Private art collectors don’t often get the chance to buy museum-quality works. But a two-day hybrid auction, conducted by Strauss & Co on November 7 and 8, is just that rare opportunity.
As it is, the selection of art on the block is something of a neat essay on the history of SA art over the past century. Alastair Meredith, who heads Strauss & Co’s art department, believes the story of SA art — colonial, modernist or contemporary — is dominated by attempts to interpret Africa. Many of the pieces up for sale speak directly to that.
"I would argue that these kinds of works [have enormous potential to] generate conversation in a museum context," he says.
The headline works are from JH Pierneef and Alexis Preller, artists known for fetching staggering prices. Preller’s Boy with a Crocodile fetched R10.4m at Strauss & Co’s spring sale, and his Adam and Eve, in the "cover lot" of this auction, is expected to fetch R7.6m-R8m.
Meredith says the standout Pierneef on sale — Bushveld, Pafuri — "is one of the last great late-period masterpieces", and has a pre-sale estimate of R8m-R10m. This, he says, was one of the artist’s "last big efforts" in the early 1950s.
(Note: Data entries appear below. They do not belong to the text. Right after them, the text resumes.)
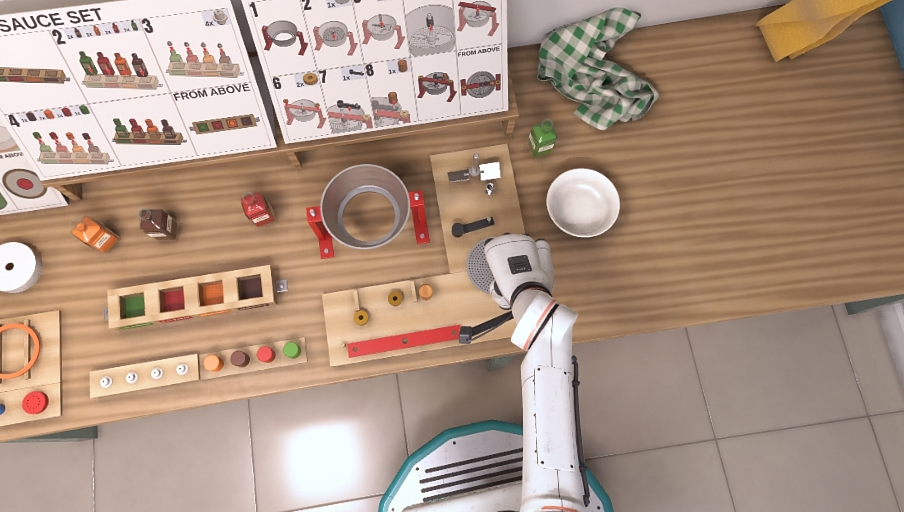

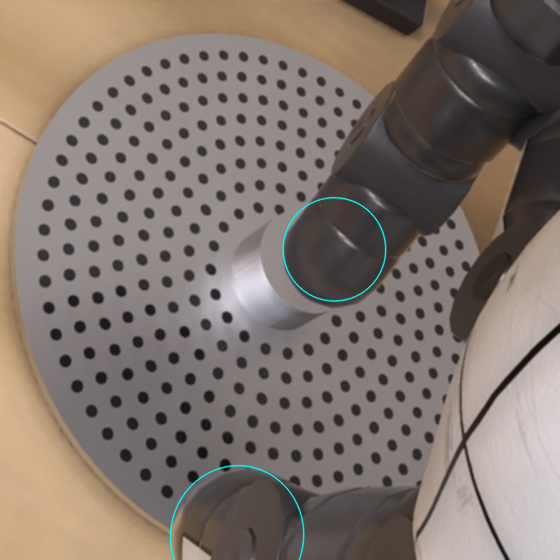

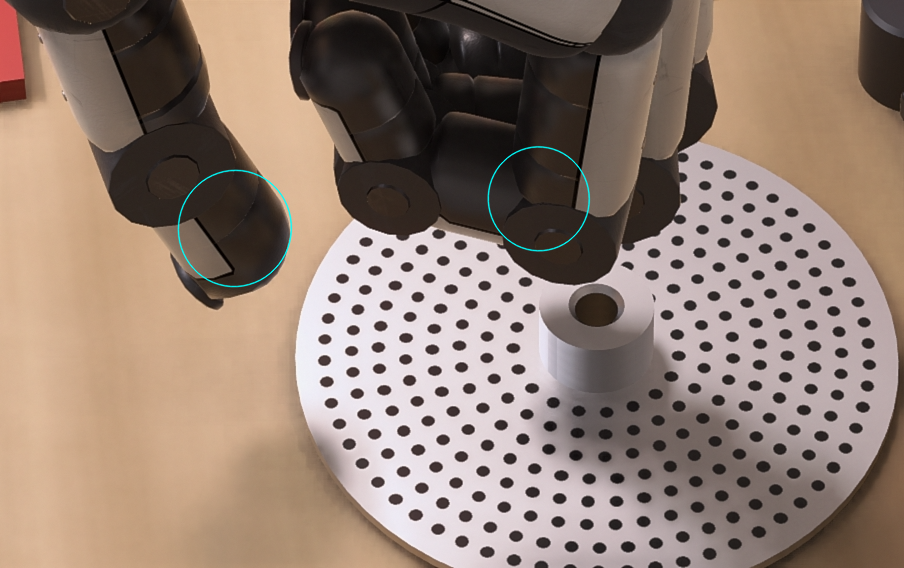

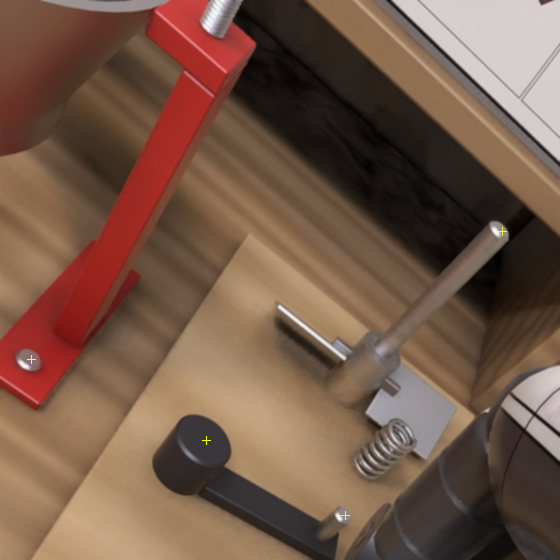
Pierneef, who died in 1957 at 71, made his name as the grand pioneer of SA modernist landscape painting. Famously, he sold his first painting in 1910 for the princely sum of R6.10, but his reputation soon grew, to the extent that today his work adorns SA House in Trafalgar Square.
Bushveld, Pafuri was completed late in his career when Pierneef steered clear of large works.
His health was failing, and he was "enormously overworked", says Meredith. But he was also short of money. "This is him summoning all his energy and producing an absolutely spectacular painting late in his life," says Meredith.
The work is visually potent: it captures the luminous greens and phosphorescent light in a clearing in the bushveld around the time of a storm. "It almost looks like someone lit a flare above the landscape," says Meredith. "It’s a knockout picture … You get a sense of what a brilliant painter he could be."
Though painted in the same decade, the other headline lot, Preller’s Adam and Eve, is an entirely different artistic project. Preller was 25 years younger than Pierneef, and died in 1975 at the age of 64.
The two artists’ passions were a world apart. Whereas Pierneef mythologised the African landscape, Preller delved into African mythology itself. His overarching project was an attempt to create his own "visual myth" of Africa, as Meredith puts it, "with its own players and characters and casts and symbols".
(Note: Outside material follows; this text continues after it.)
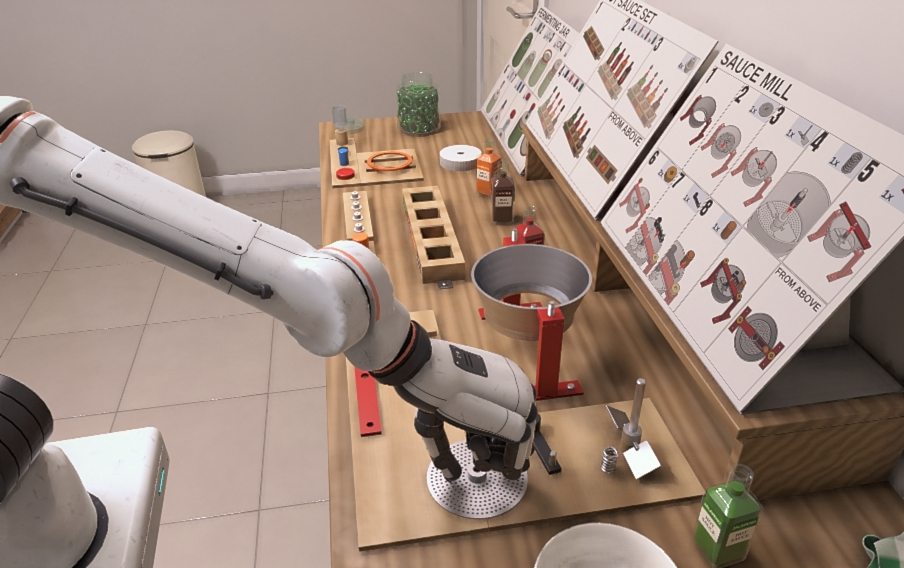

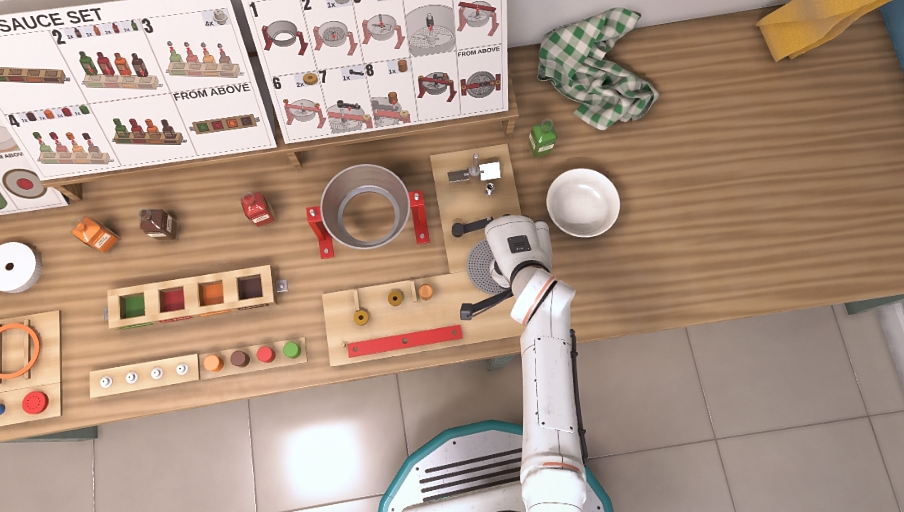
In Adam and Eve, he places a pair of Dogon sculptures at the centre of Christian mythology. This is one of three closely related works: one of the others, The Garden of Eden, is in the Pretoria Art Gallery.
It represents a specific moment in SA art. Whereas the earlier 20th-century modernist Irma Stern was fascinated by Africa’s landscape, people and art, she used artefacts as props in her still-life paintings. But Preller is "doing something completely different", says Meredith — objects aren’t merely themselves.
Kentridge’s Top Star
While Adam and Eve and Bushveld, Pafuri are visually arresting, there are other compelling works on auction too. In particular, William Kentridge’s iconic image of the Top Star drive-in from his film Other Faces is expected to go for R1.8m-R2.4m.
There are also selections from George Pemba, Edoardo Villa, Peter Clarke, Lucas Sithole, Sydney Kumalo and Gregoire Boonzaier.
The sculptures of the Italian-born Villa offer another mode of engagement with Africa. "He’s doing something similar to Preller, [but] about 10 years later," says Meredith.
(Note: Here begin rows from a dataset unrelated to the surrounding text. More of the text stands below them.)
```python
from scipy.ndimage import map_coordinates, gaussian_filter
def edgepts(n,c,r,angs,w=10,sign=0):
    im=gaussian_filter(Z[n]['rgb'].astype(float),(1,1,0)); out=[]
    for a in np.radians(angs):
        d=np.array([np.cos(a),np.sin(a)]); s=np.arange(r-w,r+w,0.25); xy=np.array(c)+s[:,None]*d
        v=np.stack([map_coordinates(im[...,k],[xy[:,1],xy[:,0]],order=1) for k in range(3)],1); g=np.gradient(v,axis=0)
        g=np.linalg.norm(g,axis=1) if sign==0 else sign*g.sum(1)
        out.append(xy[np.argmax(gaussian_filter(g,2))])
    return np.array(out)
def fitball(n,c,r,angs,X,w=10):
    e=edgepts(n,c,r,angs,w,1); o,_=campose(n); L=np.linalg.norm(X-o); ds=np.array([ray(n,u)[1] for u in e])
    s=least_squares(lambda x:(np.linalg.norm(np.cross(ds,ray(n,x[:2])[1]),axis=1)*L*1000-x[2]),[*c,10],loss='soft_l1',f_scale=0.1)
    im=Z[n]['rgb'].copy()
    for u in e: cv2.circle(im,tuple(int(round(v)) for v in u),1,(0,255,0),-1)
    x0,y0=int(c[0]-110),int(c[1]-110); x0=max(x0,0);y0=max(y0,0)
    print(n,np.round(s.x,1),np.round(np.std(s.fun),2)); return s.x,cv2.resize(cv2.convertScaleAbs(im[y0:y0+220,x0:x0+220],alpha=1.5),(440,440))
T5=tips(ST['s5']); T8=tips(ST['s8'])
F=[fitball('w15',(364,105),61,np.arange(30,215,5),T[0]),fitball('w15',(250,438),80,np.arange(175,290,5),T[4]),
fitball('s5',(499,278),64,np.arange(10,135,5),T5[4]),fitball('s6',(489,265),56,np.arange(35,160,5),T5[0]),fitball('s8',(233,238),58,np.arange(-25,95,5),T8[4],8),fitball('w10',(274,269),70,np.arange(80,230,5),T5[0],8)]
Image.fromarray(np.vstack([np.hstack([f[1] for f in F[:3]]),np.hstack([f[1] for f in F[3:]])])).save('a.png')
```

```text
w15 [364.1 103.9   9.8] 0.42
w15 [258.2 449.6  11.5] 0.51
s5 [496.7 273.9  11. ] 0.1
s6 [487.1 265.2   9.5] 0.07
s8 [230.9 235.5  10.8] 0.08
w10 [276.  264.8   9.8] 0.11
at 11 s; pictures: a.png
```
In Villa’s totemic African Mask I and II, Meredith says, "he’s not just looking at an African mask, he’s completely reinterpreting it with a much more abstract, angular, simplified aesthetic".
This modernist take on traditional African art wasn’t exclusively the terrain of white artists. The likes of Sithole and Kumalo, local black artists represented in this auction, were central to the development of African modernism, too.
One particularly interesting work under the hammer is Hugging Nude, a bronze by Kumalo cast in Switzerland. Sithole’s standout sculpture on auction, The Bison, is executed in wood. Rather than conceptualise forms from scratch, Sithole "found form" in existing objects, in this case a mass of roots and tree trunk. "That’s a much more traditional African kind of approach to sculpture," says Meredith.

Social critique
It’s interesting to consider one of Clarke’s works, Lovers, which has what Meredith describes as a "clear political edge" — copulating figures taunt apartheid laws in the context of interracial sex and homosexuality. "There’s this fabulous ambiguity," says Meredith. "Is it a same-sex couple? Is it a same-race couple? Is it two black men? Is it a black man and a white woman? There’s just enough doubt … to make a point that this was illegal."
Meredith sees a similarly ambiguity in Pemba’s Open Air Concert, which he says is "without doubt a museum-grade picture".
"Superficially, it just looks like a wonderful happy outdoor concert. The people are relaxing in the shade ... It’s a happy scene, but when we look at the details, you start to see an element of state control."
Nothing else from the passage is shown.